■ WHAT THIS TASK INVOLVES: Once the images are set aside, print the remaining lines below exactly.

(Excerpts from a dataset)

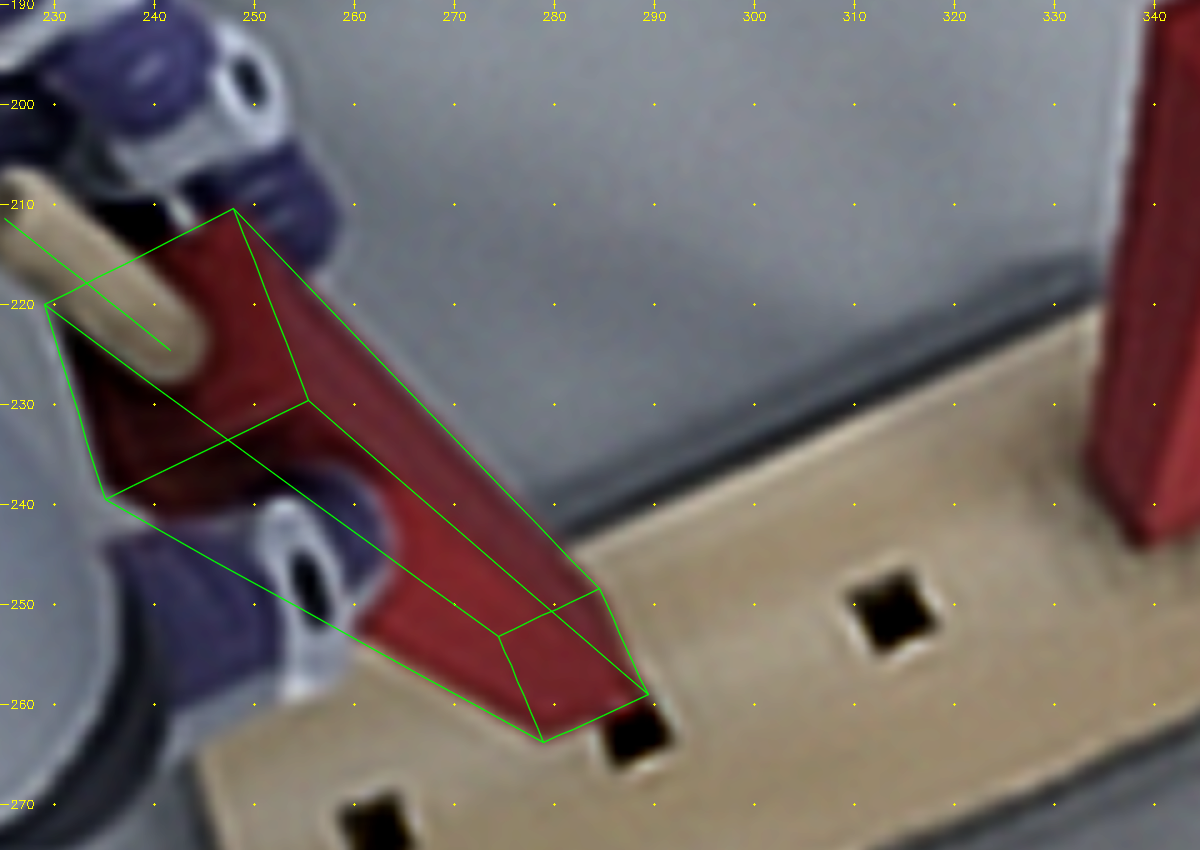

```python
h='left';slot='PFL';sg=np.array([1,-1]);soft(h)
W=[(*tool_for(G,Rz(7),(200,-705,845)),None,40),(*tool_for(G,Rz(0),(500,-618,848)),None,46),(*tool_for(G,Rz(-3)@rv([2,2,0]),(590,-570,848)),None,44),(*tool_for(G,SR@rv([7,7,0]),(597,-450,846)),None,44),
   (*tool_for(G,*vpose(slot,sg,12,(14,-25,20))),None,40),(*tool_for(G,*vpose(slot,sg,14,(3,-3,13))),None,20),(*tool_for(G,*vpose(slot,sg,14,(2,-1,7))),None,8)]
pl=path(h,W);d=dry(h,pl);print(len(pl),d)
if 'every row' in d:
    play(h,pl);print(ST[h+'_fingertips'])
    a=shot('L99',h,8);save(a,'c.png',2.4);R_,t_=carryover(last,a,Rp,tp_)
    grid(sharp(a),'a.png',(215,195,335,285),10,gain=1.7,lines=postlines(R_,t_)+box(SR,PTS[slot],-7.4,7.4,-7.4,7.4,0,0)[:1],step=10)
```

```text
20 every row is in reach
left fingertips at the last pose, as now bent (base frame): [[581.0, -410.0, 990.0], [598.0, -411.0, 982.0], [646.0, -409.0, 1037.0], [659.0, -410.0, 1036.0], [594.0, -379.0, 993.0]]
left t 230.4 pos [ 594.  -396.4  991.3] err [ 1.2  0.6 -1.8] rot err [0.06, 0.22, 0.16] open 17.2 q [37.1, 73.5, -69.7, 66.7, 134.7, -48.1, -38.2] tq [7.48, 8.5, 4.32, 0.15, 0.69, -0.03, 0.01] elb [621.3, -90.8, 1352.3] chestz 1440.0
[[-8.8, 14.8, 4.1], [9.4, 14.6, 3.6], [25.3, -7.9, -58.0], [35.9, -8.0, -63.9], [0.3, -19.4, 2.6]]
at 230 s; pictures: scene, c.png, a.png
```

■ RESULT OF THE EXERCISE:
```python
h='left';slot='PFL';sg=np.array([1,-1]);soft(h)
W=[(*tool_for(G,Rz(7),(200,-705,845)),None,40),(*tool_for(G,Rz(0),(500,-618,848)),None,46),(*tool_for(G,Rz(-3)@rv([2,2,0]),(590,-570,848)),None,44),(*tool_for(G,SR@rv([7,7,0]),(597,-450,846)),None,44),
   (*tool_for(G,*vpose(slot,sg,12,(14,-25,20))),None,40),(*tool_for(G,*vpose(slot,sg,14,(3,-3,13))),None,20),(*tool_for(G,*vpose(slot,sg,14,(2,-1,7))),None,8)]
pl=path(h,W);d=dry(h,pl);print(len(pl),d)
if 'every row' in d:
    play(h,pl);print(ST[h+'_fingertips'])
    a=shot('L99',h,8);save(a,'c.png',2.4);R_,t_=carryover(last,a,Rp,tp_)
    grid(sharp(a),'a.png',(215,195,335,285),10,gain=1.7,lines=postlines(R_,t_)+box(SR,PTS[slot],-7.4,7.4,-7.4,7.4,0,0)[:1],step=10)
```

```text
20 every row is in reach
left fingertips at the last pose, as now bent (base frame): [[581.0, -410.0, 990.0], [598.0, -411.0, 982.0], [646.0, -409.0, 1037.0], [659.0, -410.0, 1036.0], [594.0, -379.0, 993.0]]
left t 230.4 pos [ 594.  -396.4  991.3] err [ 1.2  0.6 -1.8] rot err [0.06, 0.22, 0.16] open 17.2 q [37.1, 73.5, -69.7, 66.7, 134.7, -48.1, -38.2] tq [7.48, 8.5, 4.32, 0.15, 0.69, -0.03, 0.01] elb [621.3, -90.8, 1352.3] chestz 1440.0
[[-8.8, 14.8, 4.1], [9.4, 14.6, 3.6], [25.3, -7.9, -58.0], [35.9, -8.0, -63.9], [0.3, -19.4, 2.6]]
at 230 s; pictures: scene, c.png, a.png
```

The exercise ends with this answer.